The learning transfer also went both ways, and I was struck by the quantity of learning in my home NHS organisation too. I was able to take some of it to the Nightingale – setting up a clinical reference group, huddles and safety briefings and asking patients and relatives ‘what matters to you?’

What key learning will you bring back?

One of the elements I valued most during COVID-19 was the rapid and agile nature of decision making and communication. Some of the bureaucracy that can get in the way was stripped back in both places I worked. But there's a risk you become very reactive in a crisis and you don't get a chance to take a bird's eye view of what you're seeing and learning and what the themes are. In a learning system, you're not just aiming to fix an immediate problem in front of you, you need to look at the double loop of learning, looking at the system it is part of. 

The experiences of working with people on the front line and witnessing the burden they've experienced, the impacts of some of the policy decisions of the last few years and how that's influenced how the NHS has functioned under the coronavirus pandemic were brought starkly home to me. Our staff are our greatest resource and we need to support them better both physically and psychologically. NHS staff are not a homogenous group and we need to keep our focus on equity and inequality, and the differing impact that COVID-19 has had on staff, patients and communities as we move into the next phase. We need to draw out the learning from how people swung rapidly into action to make change happen, not just in our health and care institutions, but in our communities. The work I am leading on anchor institutions and staff health and wellbeing at the Health Foundation has never felt more important. 
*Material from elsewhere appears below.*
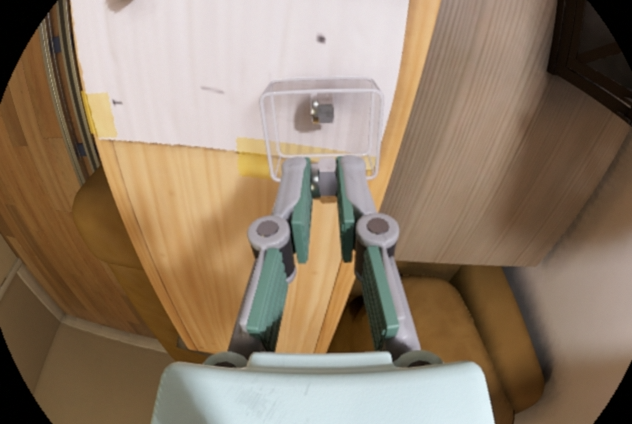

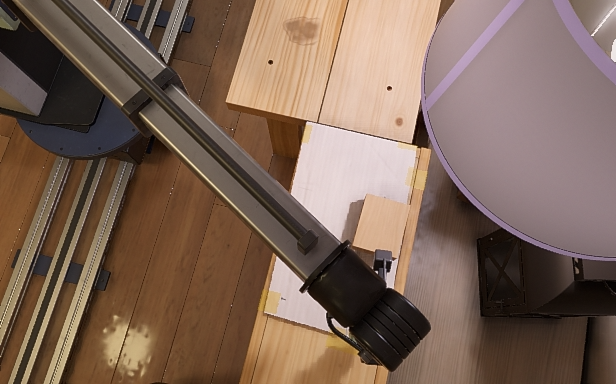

I’ve learned a huge amount about change, improvement and most of all learned about learning. I was only away for three or four months, but it feels like a lifetime’s work. I’m even more clear on our role at the Health Foundation in supporting some of that work of understanding those insights, codifying them and helping people retain and build on improvements.

How will this experience affect your thinking about the work you lead?

I have been an improver for a while but I’ve become a real fan of the lens of learning. In the NHS, I’m seeing that people feel a real sense of responsibility to learn from this time. During COVID-19 I rarely used the term ‘improvement’ with staff and creating a culture of learning was inclusive.
People felt empowered and enabled to do new things and work collaboratively and we need to think about how we don't automatically lock in changes without understanding the bigger system that those changes are part of, what enabled those changes to be a success and ensuring that we understand the impacts they've had.

There are also some unanswered questions for me. We've not really answered the question of what does quality look like in a crisis situation in an NHS context, which will be particularly important if we have a further surge. Things like equity and inequalities have also come out much more strongly than before and I hope to focus on how we use our improvement and learning ‘muscle’ to address these big population health challenges.